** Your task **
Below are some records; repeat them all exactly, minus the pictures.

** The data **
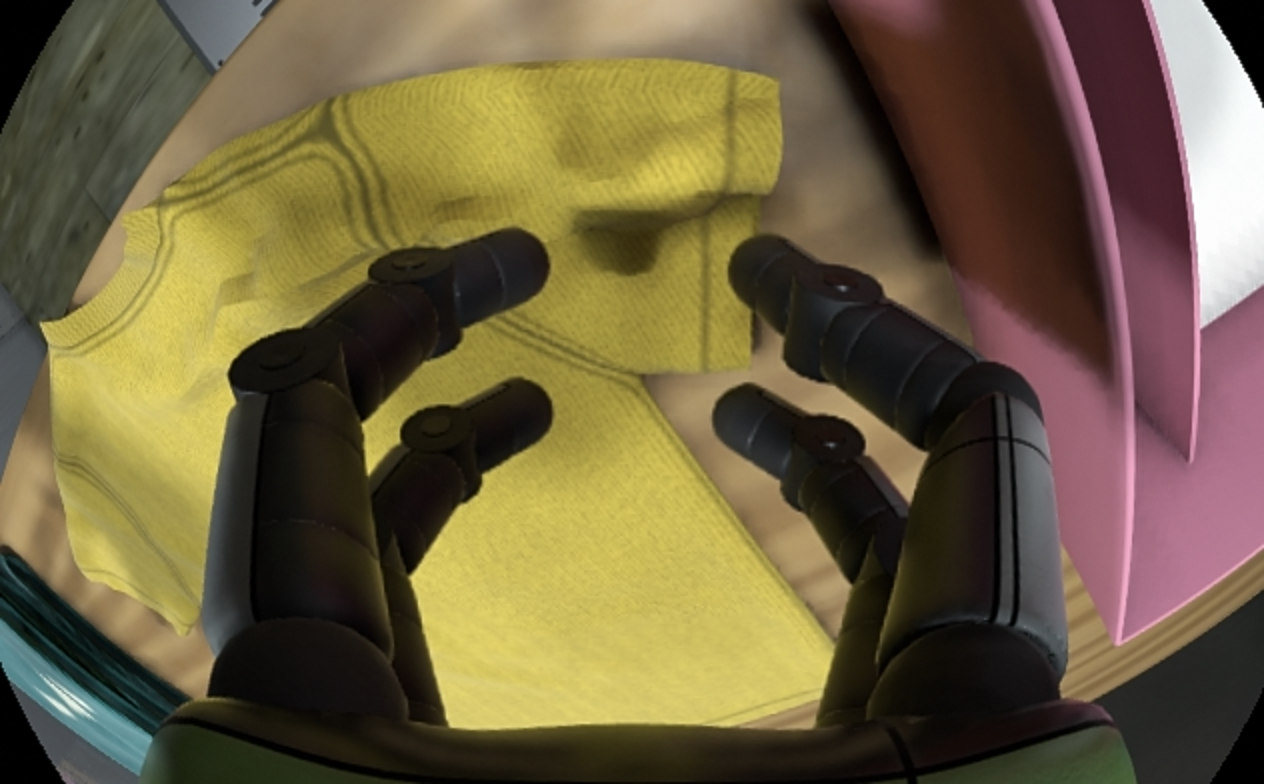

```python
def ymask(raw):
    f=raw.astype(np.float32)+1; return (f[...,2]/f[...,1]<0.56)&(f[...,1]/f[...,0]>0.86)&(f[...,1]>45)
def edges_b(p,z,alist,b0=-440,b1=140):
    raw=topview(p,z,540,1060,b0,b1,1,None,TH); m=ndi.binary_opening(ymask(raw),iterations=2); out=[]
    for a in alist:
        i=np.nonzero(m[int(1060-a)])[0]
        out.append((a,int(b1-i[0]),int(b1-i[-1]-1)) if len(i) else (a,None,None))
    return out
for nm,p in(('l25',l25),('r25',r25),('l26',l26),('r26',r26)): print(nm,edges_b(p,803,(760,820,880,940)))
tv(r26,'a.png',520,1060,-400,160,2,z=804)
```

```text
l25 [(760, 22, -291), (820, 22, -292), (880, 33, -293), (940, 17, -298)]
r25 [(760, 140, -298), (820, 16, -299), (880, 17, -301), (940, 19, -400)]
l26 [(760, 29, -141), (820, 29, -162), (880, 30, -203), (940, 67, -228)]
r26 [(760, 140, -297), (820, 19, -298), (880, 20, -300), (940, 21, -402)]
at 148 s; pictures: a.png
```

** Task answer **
```python
def ymask(raw):
    f=raw.astype(np.float32)+1; return (f[...,2]/f[...,1]<0.56)&(f[...,1]/f[...,0]>0.86)&(f[...,1]>45)
def edges_b(p,z,alist,b0=-440,b1=140):
    raw=topview(p,z,540,1060,b0,b1,1,None,TH); m=ndi.binary_opening(ymask(raw),iterations=2); out=[]
    for a in alist:
        i=np.nonzero(m[int(1060-a)])[0]
        out.append((a,int(b1-i[0]),int(b1-i[-1]-1)) if len(i) else (a,None,None))
    return out
for nm,p in(('l25',l25),('r25',r25),('l26',l26),('r26',r26)): print(nm,edges_b(p,803,(760,820,880,940)))
tv(r26,'a.png',520,1060,-400,160,2,z=804)
```

```text
l25 [(760, 22, -291), (820, 22, -292), (880, 33, -293), (940, 17, -298)]
r25 [(760, 140, -298), (820, 16, -299), (880, 17, -301), (940, 19, -400)]
l26 [(760, 29, -141), (820, 29, -162), (880, 30, -203), (940, 67, -228)]
r26 [(760, 140, -297), (820, 19, -298), (880, 20, -300), (940, 21, -402)]
at 148 s; pictures: a.png
```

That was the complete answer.